Is there no hope? the sick man said.
The silent doctor shook his head.
Thus said the man with gasping breath:—
I feel the chilling wound of death;
Since I must bid the world adieu,
Let me my former life review.
I grant, my bargains well were made,
But all men overreach in trade;
‘Tis self-defense in each profession;
Sure, self-defense is no transgression.
The little portion in my hands,
By good security on lands,
Is well increased. If unawares,
My justice to myself and heirs
Hath let my debtor rot in jail,
For want of good sufficient bail;
If I by writ, or bond, or deed,
Reduced a family to need,—
My will hath made the world amends;
My hope on charity depends.
When I am numbered with the dead,
And all my pious gifts are read,
By heaven and earth ’twill then be known,
My charities were amply shown.
An angel came. Ah, friend! he cried,
No more in flattering hope confide.
Can thy good deeds in former times
Outweigh the balance of thy crimes?
What widow or what orphan prays
To crown thy life with length of days?
A pious action’s in thy power;
Embrace with joy the happy hour.
Now, while you draw the vital air,
Prove your intention is sincere:
This instant give a hundred pound;
Your neighbors want, and you abound.
But why such haste? the sick man whines:
Who knows as yet what heaven designs?
Perhaps I may recover still;
That sum and more are in my will.
Fool, says the vision, now ’tis plain,
Your life, your soul, your heaven was gain;
From every side with all your might,
You scraped, and scraped beyond your right;
And after death would fain atone,
By giving what is not your own.
Where there is life there is hope, he cried;
Then why such haste?—so groaned and died.

—John Gay.

Alternate Reading: Mark 10:1-12.

January Twenty-Eighth

Jesus at Work

At sunset, all who had friends suffering from various diseases took them to Jesus; and he placed his hands upon every one of them and cured them. And even demons came out from many people, screaming “You are the Son of God.” Jesus rebuked them, and would not allow them to speak, because they knew that he was the Christ.

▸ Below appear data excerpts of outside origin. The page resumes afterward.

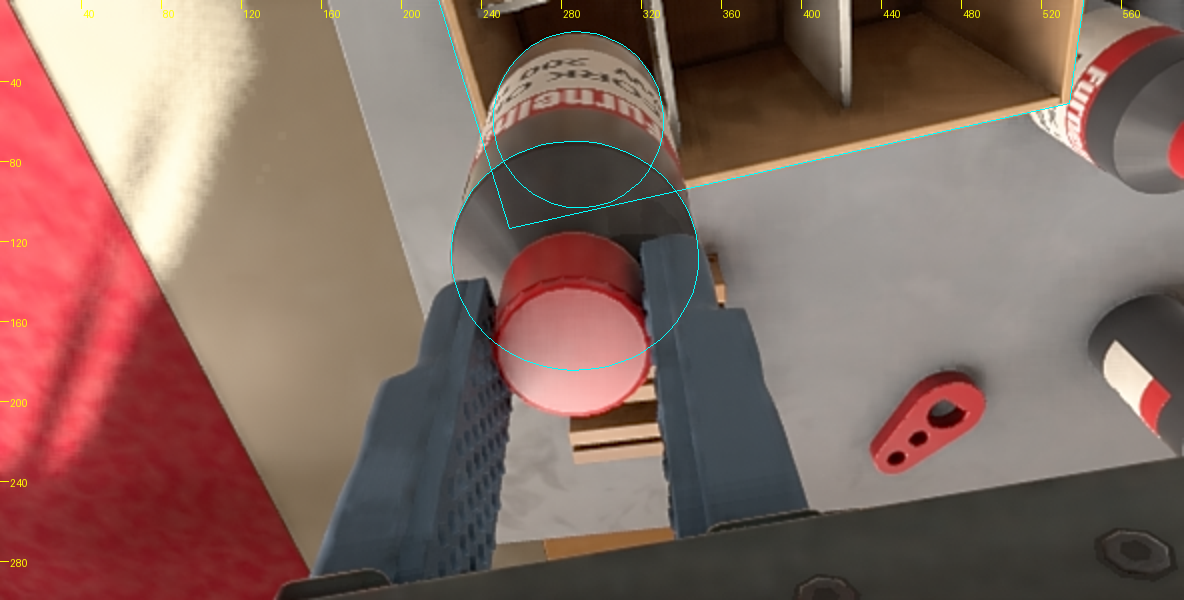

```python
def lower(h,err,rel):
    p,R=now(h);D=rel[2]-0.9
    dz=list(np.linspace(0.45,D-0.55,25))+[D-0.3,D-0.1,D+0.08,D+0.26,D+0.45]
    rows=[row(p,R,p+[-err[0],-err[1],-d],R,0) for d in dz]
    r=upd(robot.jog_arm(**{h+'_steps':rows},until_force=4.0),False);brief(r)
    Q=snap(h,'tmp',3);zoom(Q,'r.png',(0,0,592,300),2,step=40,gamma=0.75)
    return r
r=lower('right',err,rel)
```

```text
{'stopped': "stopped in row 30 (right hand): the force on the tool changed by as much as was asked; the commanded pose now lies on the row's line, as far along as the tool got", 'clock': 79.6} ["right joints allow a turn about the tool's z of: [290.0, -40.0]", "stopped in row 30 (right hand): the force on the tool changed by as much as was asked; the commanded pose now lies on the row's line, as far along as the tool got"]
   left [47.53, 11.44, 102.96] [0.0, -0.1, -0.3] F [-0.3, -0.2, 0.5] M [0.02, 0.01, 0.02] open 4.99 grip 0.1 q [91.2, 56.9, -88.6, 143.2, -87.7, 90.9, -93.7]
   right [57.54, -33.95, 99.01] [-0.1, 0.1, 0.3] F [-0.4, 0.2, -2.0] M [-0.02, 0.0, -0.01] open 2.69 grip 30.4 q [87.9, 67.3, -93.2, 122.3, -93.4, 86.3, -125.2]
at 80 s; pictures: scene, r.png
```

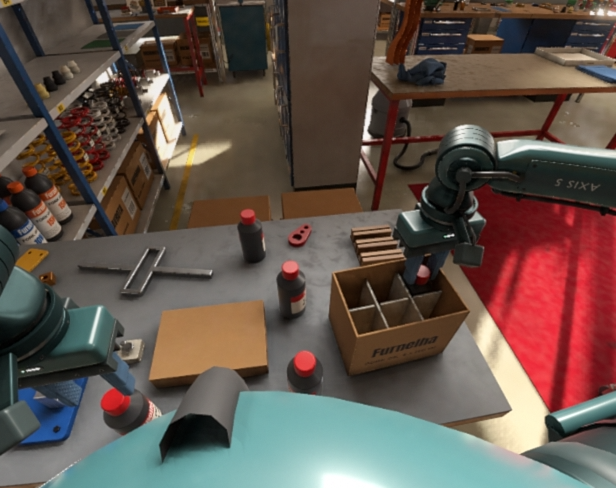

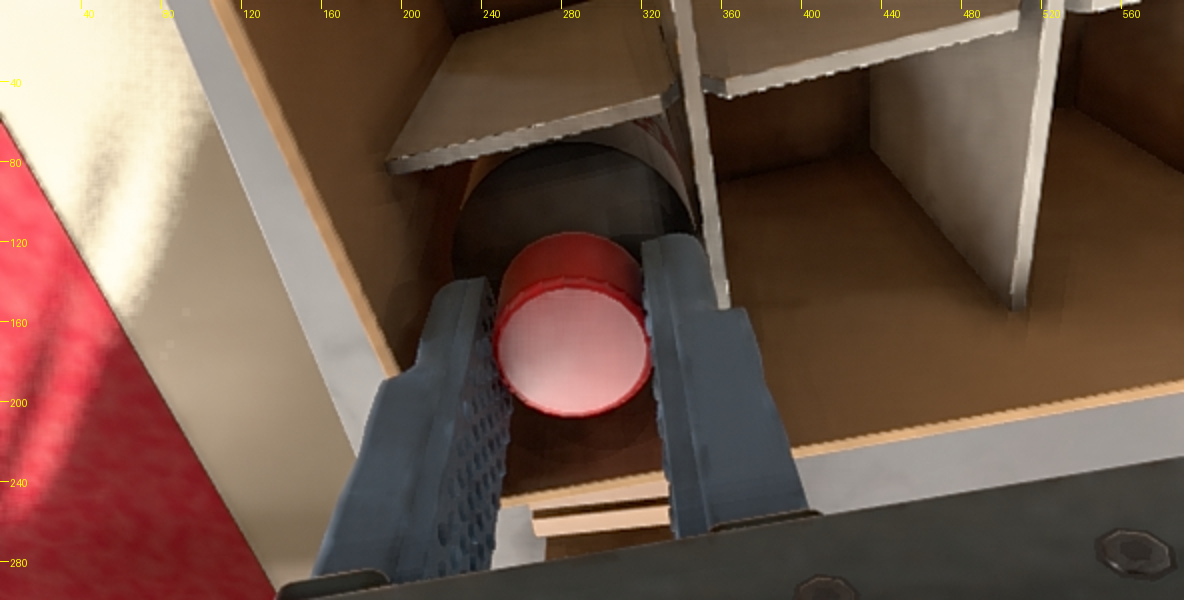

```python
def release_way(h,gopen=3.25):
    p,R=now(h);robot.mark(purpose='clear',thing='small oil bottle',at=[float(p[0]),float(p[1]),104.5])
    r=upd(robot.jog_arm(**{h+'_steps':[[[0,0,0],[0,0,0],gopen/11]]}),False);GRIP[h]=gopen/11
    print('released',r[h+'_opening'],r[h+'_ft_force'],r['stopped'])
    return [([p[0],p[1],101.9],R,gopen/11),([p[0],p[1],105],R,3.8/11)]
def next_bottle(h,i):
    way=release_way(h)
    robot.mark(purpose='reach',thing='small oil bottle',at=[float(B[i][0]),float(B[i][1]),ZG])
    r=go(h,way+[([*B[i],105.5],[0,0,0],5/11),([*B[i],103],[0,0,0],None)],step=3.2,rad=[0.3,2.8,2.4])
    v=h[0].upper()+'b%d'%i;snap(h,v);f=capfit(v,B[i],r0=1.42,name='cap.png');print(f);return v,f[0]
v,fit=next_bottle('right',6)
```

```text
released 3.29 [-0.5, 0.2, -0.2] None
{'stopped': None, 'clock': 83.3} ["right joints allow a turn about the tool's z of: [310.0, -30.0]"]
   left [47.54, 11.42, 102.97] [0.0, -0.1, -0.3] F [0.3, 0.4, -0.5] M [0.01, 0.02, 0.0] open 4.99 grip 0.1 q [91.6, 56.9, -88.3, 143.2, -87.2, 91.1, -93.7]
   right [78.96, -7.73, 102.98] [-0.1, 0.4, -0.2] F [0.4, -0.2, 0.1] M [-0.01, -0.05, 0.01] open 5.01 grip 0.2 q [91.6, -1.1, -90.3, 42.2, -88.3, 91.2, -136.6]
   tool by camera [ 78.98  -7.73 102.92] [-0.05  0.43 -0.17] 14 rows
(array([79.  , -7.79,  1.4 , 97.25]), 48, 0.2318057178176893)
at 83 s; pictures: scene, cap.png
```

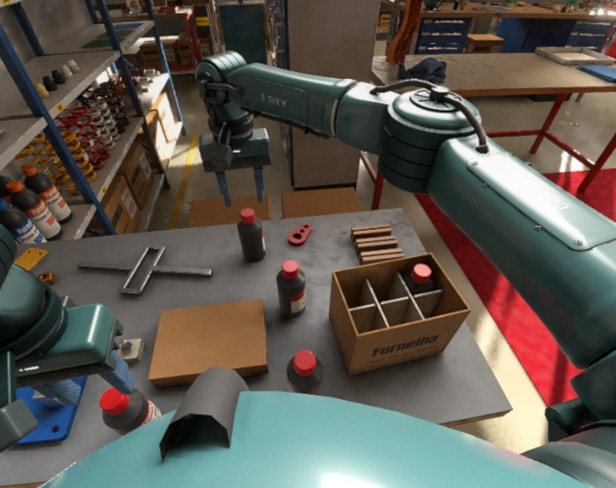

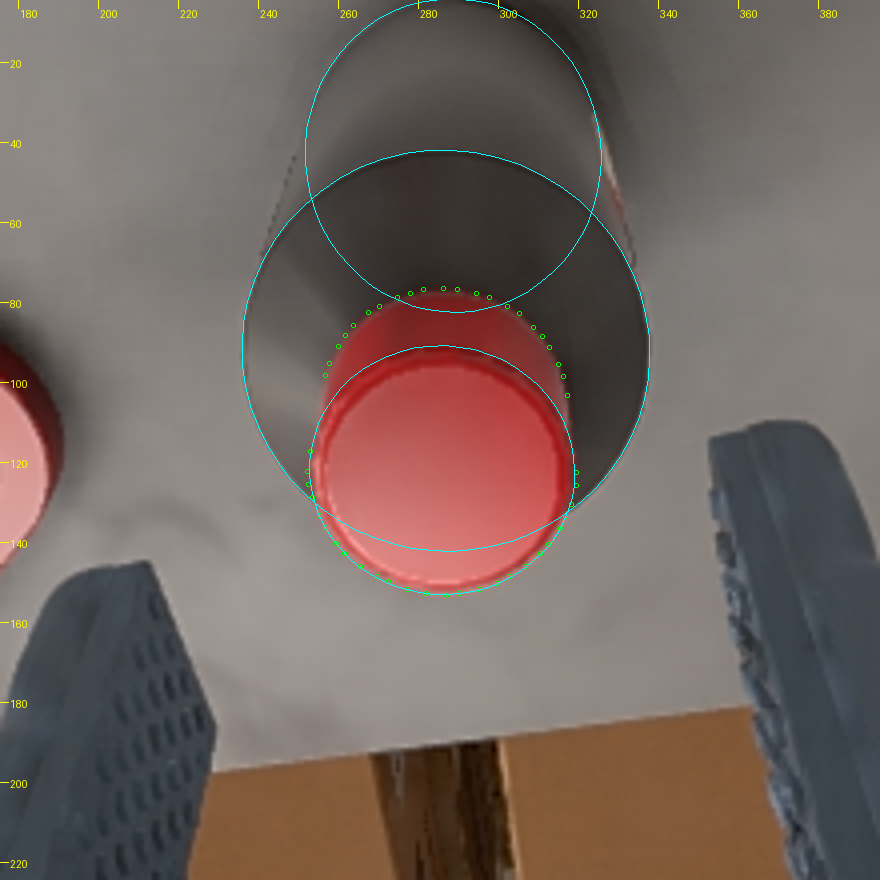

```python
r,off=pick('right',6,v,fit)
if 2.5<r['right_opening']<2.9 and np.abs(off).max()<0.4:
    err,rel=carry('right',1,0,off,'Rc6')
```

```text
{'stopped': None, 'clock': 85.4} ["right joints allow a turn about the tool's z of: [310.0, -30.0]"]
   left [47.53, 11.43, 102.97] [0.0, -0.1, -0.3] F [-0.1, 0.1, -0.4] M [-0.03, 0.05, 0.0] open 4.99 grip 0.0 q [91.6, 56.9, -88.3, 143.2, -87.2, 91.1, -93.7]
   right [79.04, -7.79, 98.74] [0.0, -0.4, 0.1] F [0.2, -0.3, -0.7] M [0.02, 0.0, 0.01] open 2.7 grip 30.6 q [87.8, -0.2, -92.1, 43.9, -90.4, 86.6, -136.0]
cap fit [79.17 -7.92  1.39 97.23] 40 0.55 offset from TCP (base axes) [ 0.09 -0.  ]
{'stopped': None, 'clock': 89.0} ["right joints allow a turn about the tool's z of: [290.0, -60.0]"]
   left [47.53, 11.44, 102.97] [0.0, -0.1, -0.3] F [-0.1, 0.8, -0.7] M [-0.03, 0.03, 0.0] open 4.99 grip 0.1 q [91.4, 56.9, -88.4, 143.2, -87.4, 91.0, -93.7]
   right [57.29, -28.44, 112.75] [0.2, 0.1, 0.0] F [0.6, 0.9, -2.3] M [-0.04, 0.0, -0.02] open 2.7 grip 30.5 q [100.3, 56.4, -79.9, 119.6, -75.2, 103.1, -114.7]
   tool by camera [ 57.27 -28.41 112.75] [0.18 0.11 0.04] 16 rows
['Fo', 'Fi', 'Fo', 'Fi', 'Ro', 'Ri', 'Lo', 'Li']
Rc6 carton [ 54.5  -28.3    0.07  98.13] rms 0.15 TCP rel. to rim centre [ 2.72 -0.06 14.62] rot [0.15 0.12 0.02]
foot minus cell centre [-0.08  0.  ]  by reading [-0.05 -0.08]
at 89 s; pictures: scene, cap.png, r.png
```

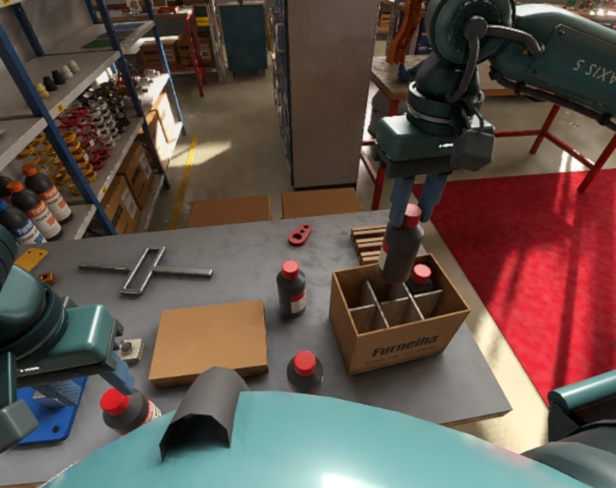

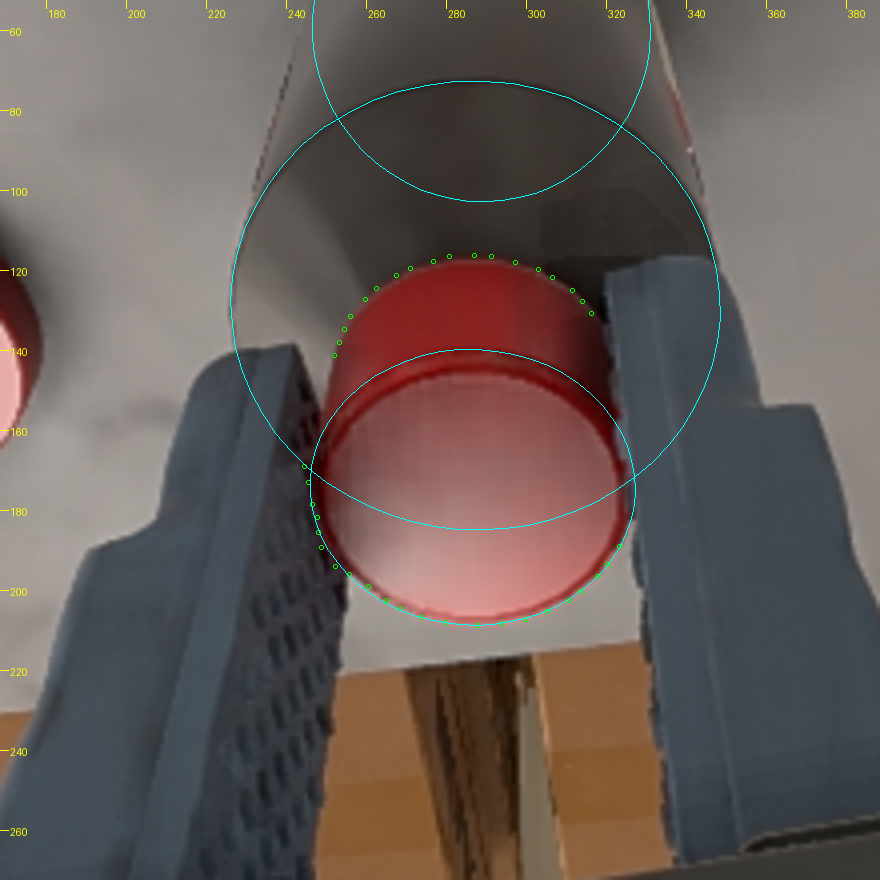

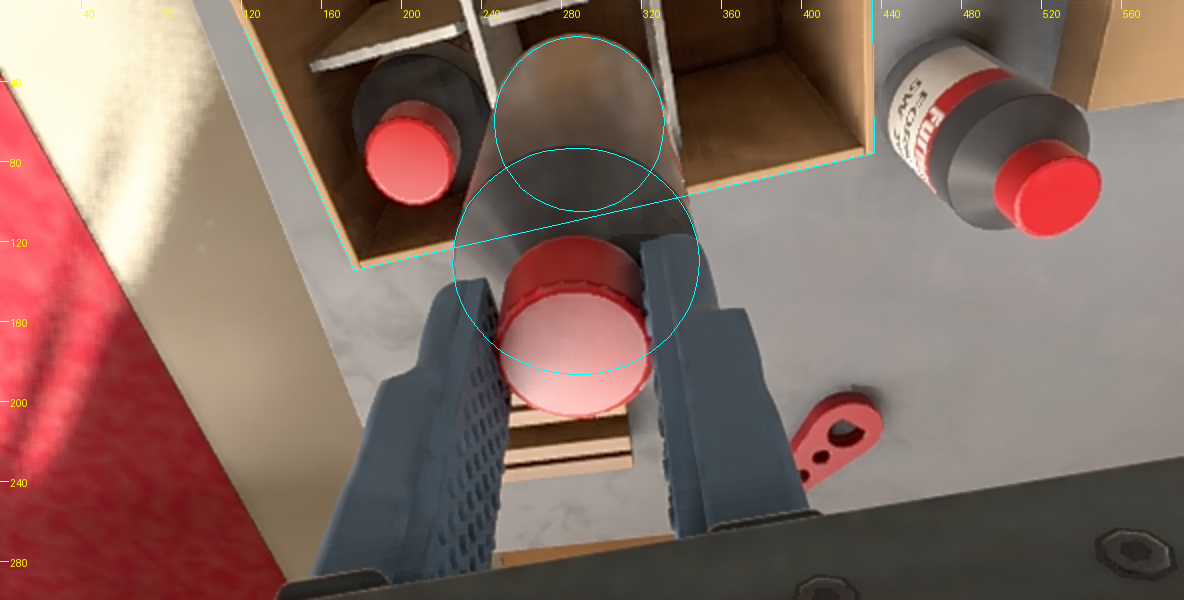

At daybreak, Jesus went out and walked to a lonely spot. But crowds of people began to look for him; and they came to where he was and tried to detain him and prevent his leaving them. Jesus, however, said to them:

“I must take the Good News of the Kingdom of God to the other towns also, for that was why I was sent.”

And he continued to make his proclamation in the Synagogues of Judaea.

—Luke.

We May Not Climb the Heavenly Steeps

We may not climb the heavenly steeps
To bring the Lord Christ down;
In vain we search the lowest deeps,
For Him no depths can drown.

But warm, sweet, tender, even yet
A present help is He;
And faith has still its Olivet,
And love its Galilee.

The healing of the seamless dress
Is by our beds of pain;
We touch Him in life’s throng and press,
And we are whole again.

O Lord and Master of us all,
Whate’er our name or sign,
We own Thy sway, we hear
Thy call, We test our lives by Thine.

—John G. Whittier.

January Twenty-Seventh

The New Law of Jesus

I now understand the words of Jesus: “Ye have heard that it hath been said, an eye for an eye, and a tooth for a tooth: but I say to you, that ye resist not evil.” Jesus’ meaning is: “You have thought that you were acting in a reasonable manner in defending yourselves by violence against evil, in tearing out an eye for an eye, by fighting against evil by criminal tribunals, guardians of the peace, armies; but I say unto you, renounce violence; have nothing to do with violence; do harm to no one, not even to your enemy.” In saying this Jesus formulated a new law whose effect would be to deliver humanity from its self-inflicted woes. His declaration was: “You believe that your laws reform criminals; as a matter of fact they only make more criminals. There is only one way to suppress evil, and that is to return good for evil, without respect of persons. For thousands of years you have tried the other method; now try mine, try the reverse.”—As fire cannot extinguish fire, so evil cannot suppress evil. Good alone, confronting evil and resisting its contagion, can overcome evil.

—Lyoff N. Tolstoi.

Alternate Reading: Psalm 1.

January Twenty-Sixth

Letters from God Everywhere

And to glance with an eye or show a bean in its pod confounds the learning of all times,
And there is no trade or employment but the young man following it may become a hero,
And there is no object so soft but it makes a hub for the wheel’d universe.
And I say to any man or woman, “Let your soul stand cool and composed before a million universes.”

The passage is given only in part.